With this definition, 0 means the resulting word is the same as the input, 1 means only one pair of letters is swapped, and 10 means the swap is done 10 times.
You can make the "factor" roughly correspond to the number of times two adjacent letters of the word switch their positions (a transposition).
In each transposition, choose a random position (from 0 through the length-minus-two), then switch the positions of the letter at that position and the letter that follows it.

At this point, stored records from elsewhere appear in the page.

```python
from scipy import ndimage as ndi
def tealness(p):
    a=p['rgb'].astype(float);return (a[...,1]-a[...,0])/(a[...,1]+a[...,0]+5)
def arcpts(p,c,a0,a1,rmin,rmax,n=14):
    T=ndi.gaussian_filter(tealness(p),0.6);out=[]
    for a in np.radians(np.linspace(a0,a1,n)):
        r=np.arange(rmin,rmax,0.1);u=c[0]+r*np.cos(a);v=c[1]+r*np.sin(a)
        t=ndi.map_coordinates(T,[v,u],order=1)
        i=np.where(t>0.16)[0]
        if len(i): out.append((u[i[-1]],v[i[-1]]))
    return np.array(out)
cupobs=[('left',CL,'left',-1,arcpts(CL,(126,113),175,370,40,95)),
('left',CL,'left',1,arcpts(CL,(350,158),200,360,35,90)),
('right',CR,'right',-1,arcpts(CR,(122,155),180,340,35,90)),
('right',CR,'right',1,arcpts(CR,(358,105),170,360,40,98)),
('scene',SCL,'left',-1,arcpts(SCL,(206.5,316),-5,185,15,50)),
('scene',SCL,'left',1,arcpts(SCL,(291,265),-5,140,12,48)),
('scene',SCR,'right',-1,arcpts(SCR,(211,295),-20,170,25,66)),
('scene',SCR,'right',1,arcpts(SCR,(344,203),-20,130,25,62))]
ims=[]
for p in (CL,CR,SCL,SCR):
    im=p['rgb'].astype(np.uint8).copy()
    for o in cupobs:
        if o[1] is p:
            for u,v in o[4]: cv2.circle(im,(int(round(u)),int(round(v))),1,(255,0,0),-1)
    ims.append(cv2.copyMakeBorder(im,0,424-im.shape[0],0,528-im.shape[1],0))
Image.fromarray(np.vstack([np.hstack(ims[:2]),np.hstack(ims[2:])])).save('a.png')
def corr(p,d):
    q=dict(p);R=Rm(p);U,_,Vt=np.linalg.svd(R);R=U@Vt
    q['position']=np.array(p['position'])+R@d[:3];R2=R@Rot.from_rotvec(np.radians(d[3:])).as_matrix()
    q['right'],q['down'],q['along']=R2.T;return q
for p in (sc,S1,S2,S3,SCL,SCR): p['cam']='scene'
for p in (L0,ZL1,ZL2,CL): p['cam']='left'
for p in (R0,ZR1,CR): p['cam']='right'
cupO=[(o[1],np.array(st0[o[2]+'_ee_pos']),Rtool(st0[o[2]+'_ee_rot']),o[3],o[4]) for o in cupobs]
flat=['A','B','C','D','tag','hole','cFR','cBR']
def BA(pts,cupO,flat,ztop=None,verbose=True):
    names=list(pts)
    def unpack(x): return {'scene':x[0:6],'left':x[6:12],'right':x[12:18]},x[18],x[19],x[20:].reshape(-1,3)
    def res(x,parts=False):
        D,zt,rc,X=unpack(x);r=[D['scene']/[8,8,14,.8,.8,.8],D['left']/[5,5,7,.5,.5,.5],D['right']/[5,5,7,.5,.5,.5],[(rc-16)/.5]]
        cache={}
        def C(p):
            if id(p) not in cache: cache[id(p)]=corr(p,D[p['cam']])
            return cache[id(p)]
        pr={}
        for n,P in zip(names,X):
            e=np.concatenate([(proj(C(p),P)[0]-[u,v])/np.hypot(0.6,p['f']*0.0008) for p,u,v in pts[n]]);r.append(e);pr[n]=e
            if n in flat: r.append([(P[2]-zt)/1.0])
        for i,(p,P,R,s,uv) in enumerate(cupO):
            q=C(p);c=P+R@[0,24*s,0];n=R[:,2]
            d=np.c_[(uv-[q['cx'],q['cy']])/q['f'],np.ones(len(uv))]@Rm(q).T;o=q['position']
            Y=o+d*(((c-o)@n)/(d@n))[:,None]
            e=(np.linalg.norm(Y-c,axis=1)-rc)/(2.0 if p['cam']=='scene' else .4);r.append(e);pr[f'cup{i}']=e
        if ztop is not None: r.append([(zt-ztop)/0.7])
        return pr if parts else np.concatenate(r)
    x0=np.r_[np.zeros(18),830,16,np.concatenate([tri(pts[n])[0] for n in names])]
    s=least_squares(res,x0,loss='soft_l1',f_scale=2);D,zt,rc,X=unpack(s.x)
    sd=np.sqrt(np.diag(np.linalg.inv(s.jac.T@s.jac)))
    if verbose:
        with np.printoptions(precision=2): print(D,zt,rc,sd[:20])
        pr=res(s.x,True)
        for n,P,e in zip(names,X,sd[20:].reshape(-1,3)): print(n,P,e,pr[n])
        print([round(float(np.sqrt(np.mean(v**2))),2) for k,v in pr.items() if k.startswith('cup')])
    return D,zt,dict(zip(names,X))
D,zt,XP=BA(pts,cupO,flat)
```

It could be implemented many ways, but here is my solution:
Wrote a function that just changes a letter's place:
def scramble(s):
s = list(s) #i think more easier, but it is absolutely performance loss
p = s.pop(random.randint(0, len(s)-1))
s.insert(random.randint(0, len(s)-1), p)
return "".join(s)
And wrote a function that apply to a string many times:
def scramble_factor(s, n):
for i in range(n):
s = scramble(s)
return s
Now we can use it:
>>> s = "paragraph"
>>> scramble_factor(s, 0)
'paragraph'
>>> scramble_factor(s, 1)
'pgararaph'
>>> scramble_factor(s, 2)
'prahagrap'
>>> scramble_factor(s, 5)
'pgpaarrah'
>>> scramble_factor(s, 10)
'arpahprag'
Of course functions can be combined or nested, but it is clear I think.
Edit:
It doesn't consider distance, but the scramble function easily replaced just for swapping adjacent letters. Here is one:
def scramble(s):
if len(s)<=1:
return s
index = random.randint(0, len(s)-2)
return s[:index] + s[index + 1] + s[index] + s[index+2:]
You could do a for-loop that counts down to 0.
Convert the String into a Char-Array and use a RNG to choose 2 letters to swap.